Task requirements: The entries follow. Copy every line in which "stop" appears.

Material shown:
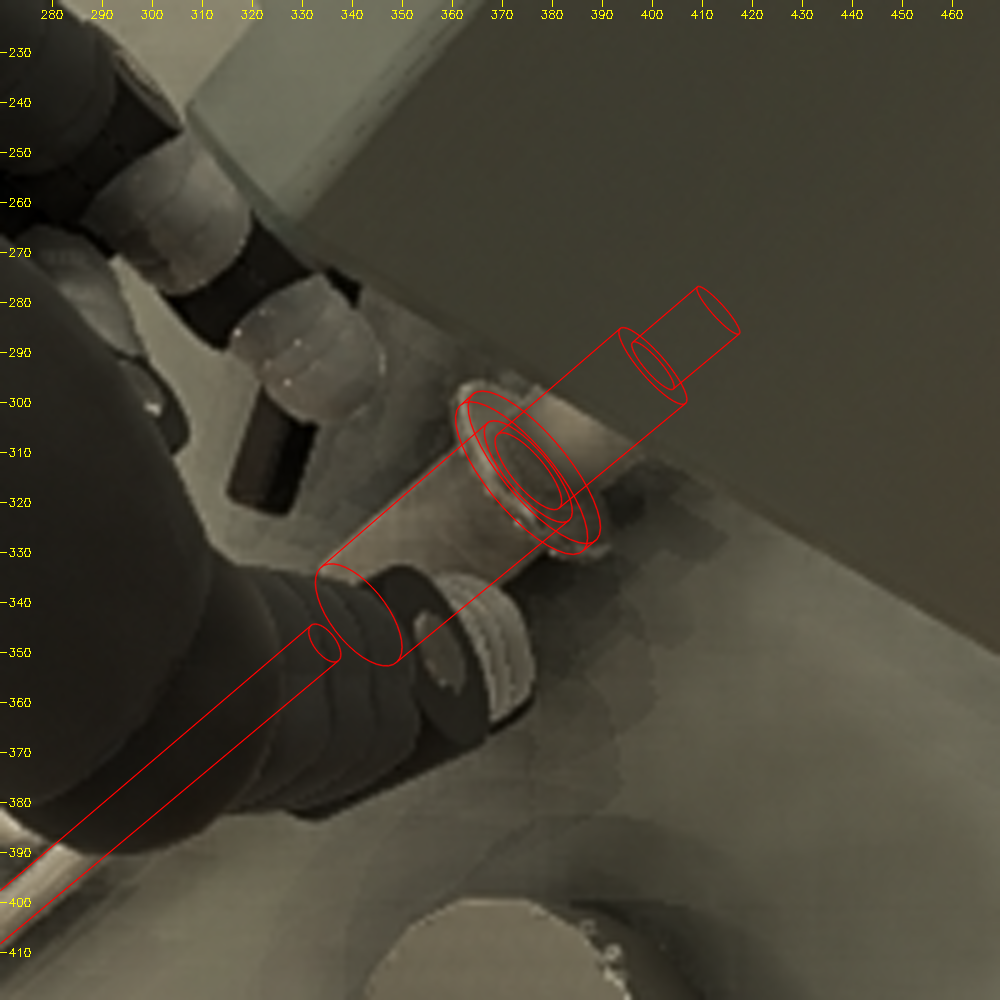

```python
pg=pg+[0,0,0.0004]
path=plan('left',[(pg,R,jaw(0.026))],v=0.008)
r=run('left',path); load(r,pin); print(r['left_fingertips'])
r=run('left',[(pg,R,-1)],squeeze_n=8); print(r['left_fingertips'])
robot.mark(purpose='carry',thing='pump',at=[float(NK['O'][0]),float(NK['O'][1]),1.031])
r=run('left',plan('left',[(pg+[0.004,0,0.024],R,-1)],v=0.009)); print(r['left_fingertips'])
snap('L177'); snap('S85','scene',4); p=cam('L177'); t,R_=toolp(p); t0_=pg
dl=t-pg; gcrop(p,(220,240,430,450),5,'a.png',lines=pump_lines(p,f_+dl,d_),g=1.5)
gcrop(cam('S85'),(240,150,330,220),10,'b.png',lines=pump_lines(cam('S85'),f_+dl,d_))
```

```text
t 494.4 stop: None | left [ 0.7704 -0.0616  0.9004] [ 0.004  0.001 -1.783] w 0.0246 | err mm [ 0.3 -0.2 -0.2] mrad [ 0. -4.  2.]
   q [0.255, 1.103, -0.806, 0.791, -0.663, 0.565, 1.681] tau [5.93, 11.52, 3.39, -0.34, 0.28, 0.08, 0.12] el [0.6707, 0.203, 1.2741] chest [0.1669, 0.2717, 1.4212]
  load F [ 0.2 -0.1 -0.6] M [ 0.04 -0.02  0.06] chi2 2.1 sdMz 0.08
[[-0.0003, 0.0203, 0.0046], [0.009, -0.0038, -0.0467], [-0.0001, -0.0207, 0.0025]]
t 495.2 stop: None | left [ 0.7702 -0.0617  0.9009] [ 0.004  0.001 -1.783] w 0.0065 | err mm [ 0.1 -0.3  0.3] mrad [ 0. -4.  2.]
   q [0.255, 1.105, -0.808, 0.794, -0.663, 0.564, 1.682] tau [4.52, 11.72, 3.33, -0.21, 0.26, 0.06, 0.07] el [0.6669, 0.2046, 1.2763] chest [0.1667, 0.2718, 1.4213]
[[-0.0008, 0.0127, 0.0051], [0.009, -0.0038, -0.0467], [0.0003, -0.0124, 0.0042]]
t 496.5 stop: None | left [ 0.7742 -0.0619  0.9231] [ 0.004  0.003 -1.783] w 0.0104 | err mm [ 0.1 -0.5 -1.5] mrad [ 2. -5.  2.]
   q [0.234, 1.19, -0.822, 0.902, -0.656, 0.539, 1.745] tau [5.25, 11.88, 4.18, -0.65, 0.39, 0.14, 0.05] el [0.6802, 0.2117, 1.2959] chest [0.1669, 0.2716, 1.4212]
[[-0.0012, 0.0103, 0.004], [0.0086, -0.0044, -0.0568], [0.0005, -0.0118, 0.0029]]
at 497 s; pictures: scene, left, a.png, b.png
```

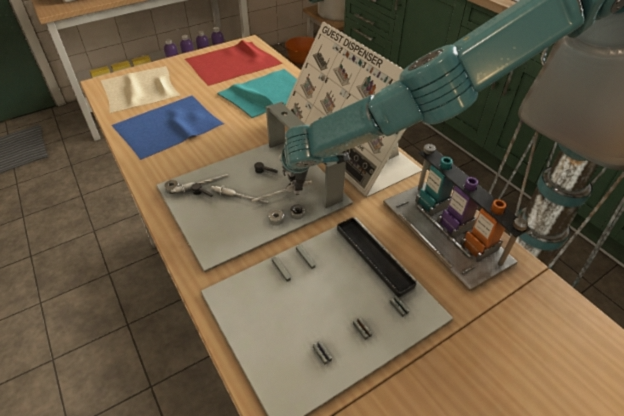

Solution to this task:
t 494.4 stop: None | left [ 0.7704 -0.0616  0.9004] [ 0.004  0.001 -1.783] w 0.0246 | err mm [ 0.3 -0.2 -0.2] mrad [ 0. -4.  2.]
t 495.2 stop: None | left [ 0.7702 -0.0617  0.9009] [ 0.004  0.001 -1.783] w 0.0065 | err mm [ 0.1 -0.3  0.3] mrad [ 0. -4.  2.]
t 496.5 stop: None | left [ 0.7742 -0.0619  0.9231] [ 0.004  0.003 -1.783] w 0.0104 | err mm [ 0.1 -0.5 -1.5] mrad [ 2. -5.  2.]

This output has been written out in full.